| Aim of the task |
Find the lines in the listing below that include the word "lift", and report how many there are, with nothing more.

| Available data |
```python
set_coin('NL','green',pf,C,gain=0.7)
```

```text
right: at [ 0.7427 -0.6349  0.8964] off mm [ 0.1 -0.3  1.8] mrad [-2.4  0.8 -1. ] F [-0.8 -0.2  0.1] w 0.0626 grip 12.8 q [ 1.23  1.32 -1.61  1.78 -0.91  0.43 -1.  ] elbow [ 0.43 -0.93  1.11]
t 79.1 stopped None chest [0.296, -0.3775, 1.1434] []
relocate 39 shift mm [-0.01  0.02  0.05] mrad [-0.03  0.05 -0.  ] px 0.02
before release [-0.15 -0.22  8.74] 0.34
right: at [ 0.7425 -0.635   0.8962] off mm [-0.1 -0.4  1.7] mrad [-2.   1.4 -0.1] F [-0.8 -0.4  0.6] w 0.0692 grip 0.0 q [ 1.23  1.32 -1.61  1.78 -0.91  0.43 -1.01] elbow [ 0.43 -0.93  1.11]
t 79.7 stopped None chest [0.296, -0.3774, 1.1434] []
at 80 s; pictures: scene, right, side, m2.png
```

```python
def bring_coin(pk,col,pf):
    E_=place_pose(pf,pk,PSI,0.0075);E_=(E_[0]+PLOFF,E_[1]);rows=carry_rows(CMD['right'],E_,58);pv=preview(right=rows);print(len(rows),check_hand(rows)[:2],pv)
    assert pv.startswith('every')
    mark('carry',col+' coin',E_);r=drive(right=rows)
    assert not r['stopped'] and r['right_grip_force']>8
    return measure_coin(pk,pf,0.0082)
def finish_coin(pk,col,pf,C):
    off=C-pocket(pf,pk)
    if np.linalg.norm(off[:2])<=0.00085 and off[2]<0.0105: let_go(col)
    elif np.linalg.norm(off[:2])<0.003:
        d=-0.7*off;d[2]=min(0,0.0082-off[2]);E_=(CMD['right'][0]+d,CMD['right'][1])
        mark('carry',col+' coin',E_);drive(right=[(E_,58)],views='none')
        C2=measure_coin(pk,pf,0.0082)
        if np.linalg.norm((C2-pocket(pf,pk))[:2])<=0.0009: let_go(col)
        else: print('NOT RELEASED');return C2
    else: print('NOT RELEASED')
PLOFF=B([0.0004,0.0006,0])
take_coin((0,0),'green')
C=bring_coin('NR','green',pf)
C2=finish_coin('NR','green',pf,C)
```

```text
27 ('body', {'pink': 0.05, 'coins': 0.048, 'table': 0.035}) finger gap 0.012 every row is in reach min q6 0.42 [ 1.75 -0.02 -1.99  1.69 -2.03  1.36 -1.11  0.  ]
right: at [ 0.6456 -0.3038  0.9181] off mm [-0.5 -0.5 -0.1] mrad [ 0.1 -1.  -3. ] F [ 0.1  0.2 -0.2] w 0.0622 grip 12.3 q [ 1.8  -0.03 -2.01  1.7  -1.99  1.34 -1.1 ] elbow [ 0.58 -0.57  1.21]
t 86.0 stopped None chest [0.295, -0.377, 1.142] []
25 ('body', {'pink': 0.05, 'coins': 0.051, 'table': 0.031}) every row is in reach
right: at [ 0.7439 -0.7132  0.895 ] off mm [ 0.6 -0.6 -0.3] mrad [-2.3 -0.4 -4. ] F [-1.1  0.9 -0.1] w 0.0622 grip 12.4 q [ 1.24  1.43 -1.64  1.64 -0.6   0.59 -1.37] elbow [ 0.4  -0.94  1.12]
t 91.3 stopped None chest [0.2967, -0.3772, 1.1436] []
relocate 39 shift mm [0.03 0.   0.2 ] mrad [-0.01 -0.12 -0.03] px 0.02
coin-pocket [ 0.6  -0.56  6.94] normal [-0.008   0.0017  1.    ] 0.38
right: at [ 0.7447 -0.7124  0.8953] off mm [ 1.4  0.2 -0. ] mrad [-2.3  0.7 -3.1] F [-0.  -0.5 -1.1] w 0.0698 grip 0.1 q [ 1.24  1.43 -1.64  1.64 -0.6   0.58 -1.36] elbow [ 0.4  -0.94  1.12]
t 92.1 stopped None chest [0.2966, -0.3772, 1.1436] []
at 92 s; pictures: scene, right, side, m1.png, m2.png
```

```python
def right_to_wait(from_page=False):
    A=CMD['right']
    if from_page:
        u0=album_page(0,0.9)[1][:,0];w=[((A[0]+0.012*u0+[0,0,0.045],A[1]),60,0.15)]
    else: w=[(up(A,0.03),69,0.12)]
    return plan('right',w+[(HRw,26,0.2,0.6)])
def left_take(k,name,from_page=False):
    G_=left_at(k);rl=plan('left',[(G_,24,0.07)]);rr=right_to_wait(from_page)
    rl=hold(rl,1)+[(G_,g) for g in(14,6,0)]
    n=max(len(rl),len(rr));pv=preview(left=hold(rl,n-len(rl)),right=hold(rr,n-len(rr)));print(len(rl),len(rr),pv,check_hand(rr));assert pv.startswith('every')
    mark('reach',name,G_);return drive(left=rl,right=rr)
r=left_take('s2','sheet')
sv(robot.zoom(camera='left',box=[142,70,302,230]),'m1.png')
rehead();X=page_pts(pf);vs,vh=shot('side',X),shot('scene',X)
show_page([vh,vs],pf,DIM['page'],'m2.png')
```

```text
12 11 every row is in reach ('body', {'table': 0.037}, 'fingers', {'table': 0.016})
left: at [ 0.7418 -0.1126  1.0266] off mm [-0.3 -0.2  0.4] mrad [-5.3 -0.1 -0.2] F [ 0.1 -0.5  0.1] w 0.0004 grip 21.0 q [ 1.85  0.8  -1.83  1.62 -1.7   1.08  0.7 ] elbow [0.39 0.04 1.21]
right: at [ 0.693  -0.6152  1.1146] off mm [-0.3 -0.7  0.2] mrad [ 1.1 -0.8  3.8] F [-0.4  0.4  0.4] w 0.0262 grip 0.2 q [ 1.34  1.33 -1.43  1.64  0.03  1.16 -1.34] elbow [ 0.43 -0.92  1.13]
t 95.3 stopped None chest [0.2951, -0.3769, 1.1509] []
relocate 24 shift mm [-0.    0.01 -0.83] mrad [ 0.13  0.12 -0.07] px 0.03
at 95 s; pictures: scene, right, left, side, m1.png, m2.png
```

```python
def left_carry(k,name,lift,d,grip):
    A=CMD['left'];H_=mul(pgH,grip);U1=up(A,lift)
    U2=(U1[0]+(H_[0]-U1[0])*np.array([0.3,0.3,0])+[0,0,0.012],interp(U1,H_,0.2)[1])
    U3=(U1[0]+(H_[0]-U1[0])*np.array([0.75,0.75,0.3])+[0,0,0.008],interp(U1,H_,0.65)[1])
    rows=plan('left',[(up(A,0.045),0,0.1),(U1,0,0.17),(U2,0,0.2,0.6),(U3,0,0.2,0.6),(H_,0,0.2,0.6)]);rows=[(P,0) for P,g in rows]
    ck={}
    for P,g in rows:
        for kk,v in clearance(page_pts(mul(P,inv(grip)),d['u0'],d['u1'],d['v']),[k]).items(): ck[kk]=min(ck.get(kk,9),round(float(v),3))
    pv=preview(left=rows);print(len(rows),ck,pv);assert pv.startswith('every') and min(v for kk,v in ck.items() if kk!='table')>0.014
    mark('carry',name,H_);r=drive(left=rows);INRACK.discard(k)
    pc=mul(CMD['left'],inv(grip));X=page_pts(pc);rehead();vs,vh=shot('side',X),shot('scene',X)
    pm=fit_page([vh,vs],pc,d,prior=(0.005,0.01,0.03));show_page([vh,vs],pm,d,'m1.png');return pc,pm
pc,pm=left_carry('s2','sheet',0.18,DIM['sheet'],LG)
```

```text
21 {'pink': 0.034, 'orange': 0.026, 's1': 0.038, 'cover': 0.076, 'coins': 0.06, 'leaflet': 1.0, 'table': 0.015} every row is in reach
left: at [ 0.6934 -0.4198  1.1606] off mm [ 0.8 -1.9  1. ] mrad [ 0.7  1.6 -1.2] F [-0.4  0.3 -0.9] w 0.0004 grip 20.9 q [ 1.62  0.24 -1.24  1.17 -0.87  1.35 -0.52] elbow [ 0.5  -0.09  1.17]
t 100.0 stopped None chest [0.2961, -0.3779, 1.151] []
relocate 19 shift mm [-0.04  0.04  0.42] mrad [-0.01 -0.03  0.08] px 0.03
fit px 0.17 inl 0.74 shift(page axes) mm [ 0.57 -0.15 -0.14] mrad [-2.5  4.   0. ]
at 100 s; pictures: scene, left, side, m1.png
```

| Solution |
2